You've covered "life with pvcs" perfectly!!

My early life with pvcs was so much like yours... Early on, my pregnancies would bring out the pvcs.  But, as time went on, they were ease way off.  The babies were born, and I thought the same thing..."they're gone!"  WRONG!  And, I cannot even imagine giving birth and dealing with 9/11.  That was an especially difficult times for many, many reasons and I'd be willing to bet everyone's pvcs were on overdrive.  

My first baby was also colicky....WOW, you're right...that's tough on no sleep!!  Thank goodness it only lasted a little over 3 months....I forgot about those sleepness nights : )  

I couldn't agree more how therapeutic it is to listen and share with others.  It is amazing how empowered you can become when you don't let the pvcs grab your life.  Thanks so much for expressing it so perfectly!  

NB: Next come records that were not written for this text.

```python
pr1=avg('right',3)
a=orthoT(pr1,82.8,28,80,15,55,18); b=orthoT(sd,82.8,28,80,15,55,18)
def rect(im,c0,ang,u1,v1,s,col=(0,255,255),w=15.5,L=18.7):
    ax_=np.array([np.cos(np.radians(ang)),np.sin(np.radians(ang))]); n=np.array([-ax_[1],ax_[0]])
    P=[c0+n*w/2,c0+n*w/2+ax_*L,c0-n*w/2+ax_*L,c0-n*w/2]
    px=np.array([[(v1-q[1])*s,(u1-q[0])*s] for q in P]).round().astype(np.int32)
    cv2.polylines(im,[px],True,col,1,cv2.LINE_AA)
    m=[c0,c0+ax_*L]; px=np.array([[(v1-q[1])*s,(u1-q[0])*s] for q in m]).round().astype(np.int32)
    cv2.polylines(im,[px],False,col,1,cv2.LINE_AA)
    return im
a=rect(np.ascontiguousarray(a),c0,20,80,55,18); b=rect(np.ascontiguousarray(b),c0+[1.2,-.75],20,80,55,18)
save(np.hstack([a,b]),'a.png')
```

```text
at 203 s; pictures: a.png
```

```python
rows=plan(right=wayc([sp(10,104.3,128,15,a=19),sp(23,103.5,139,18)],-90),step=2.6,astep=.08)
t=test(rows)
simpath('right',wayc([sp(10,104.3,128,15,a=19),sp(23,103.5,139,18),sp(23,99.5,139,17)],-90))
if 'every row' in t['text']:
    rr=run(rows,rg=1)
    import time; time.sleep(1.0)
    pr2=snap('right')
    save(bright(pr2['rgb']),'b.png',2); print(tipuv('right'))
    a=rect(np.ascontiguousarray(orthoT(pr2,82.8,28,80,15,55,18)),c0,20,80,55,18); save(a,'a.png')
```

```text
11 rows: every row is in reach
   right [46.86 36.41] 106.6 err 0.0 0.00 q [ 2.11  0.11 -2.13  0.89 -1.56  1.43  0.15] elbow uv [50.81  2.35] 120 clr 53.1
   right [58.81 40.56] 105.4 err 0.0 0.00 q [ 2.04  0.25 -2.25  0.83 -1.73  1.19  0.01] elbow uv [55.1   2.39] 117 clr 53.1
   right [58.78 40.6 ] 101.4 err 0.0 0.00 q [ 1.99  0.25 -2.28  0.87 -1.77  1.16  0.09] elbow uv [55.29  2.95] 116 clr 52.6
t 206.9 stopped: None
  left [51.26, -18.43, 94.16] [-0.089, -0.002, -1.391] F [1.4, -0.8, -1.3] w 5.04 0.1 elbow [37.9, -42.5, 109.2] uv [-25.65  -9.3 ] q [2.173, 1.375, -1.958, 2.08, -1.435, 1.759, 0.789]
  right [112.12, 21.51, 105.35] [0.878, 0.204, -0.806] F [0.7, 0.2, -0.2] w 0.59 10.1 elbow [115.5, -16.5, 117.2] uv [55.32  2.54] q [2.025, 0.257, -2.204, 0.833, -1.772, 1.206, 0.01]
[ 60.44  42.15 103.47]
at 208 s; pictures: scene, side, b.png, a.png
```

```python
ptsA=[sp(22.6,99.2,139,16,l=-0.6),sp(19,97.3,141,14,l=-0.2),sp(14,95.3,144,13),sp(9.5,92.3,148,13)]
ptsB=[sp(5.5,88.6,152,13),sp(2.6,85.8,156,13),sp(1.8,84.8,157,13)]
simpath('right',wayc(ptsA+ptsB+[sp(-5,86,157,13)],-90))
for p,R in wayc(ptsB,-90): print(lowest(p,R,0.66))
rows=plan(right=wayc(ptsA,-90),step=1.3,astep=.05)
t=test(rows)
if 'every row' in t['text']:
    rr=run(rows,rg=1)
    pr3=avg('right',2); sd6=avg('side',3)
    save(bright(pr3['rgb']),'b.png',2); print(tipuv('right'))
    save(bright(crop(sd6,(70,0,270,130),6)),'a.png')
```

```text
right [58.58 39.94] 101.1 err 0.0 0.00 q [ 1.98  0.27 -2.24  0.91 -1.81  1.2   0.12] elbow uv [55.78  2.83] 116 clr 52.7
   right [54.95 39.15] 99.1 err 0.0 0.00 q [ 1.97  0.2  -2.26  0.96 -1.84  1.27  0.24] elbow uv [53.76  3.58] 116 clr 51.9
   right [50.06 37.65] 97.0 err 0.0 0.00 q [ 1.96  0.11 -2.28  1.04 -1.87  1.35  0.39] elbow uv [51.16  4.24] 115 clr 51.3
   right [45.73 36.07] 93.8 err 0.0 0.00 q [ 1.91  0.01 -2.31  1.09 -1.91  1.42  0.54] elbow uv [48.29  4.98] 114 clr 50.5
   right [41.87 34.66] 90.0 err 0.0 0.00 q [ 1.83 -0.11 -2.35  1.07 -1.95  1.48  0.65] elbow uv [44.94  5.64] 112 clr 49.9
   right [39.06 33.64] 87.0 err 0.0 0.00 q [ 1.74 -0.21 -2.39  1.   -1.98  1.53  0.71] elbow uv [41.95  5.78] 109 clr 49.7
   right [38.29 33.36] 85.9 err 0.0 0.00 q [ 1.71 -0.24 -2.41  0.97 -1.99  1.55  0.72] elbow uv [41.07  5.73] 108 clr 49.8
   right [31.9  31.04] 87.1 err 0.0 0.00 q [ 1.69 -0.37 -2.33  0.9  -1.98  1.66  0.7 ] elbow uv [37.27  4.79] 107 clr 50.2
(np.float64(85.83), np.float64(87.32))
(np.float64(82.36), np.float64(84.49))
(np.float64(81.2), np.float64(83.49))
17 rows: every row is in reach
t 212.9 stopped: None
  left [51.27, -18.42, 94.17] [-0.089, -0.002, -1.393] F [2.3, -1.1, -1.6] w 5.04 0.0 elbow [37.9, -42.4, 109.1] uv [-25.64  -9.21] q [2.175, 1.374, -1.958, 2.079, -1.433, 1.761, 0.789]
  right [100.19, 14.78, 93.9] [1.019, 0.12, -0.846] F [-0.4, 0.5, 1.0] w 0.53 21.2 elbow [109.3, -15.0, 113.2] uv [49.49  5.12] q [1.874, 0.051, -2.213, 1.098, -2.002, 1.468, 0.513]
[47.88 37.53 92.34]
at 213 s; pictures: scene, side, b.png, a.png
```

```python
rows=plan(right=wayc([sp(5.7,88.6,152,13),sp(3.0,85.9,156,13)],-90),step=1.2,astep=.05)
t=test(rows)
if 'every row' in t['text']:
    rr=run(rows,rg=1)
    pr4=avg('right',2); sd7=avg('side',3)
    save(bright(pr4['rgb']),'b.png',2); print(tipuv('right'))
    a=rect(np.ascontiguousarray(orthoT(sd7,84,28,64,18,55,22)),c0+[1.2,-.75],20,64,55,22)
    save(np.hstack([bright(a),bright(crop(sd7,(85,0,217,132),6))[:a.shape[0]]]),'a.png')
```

Go to "my profile" or "my medhelp" (I can't remember which) and put in as much information as you are comfortable with.  Once you have a profile, among other things, you'll be able to exchange private messages with other members.

See you in blue soon : )

Hey,I have been having the same problems you are having.I started taking Atenolol a few months ago and at first it didn't help but all of a sudden the palps went away but for the last week they have come back and friday night i had a really bad time with them.I came close to going to the hospital it scared me so bad but I did what you did and took another atenolol.I didn't know if I was supposed to but I was desperate! They finally went away.You said something about not being able to drink a glass of wine but if I choose to have an alcoholic drink the palpitations go away,for awhile anyway.I just had a bad problem with mine a little while ago and I told my husband to go get some alcohol.haha.I took a nerve pill that my doctor gave me and they have calmed down right now though.I also took 1 and a half of my atenolol too.This is very agrivating isn't it?????????!!!!!!!!!
                 Skytye

Hi,

I think you have me confused with someone else, even though I enjoyed reading your post :-)
I take metoprolol and I don't drink at all-lol.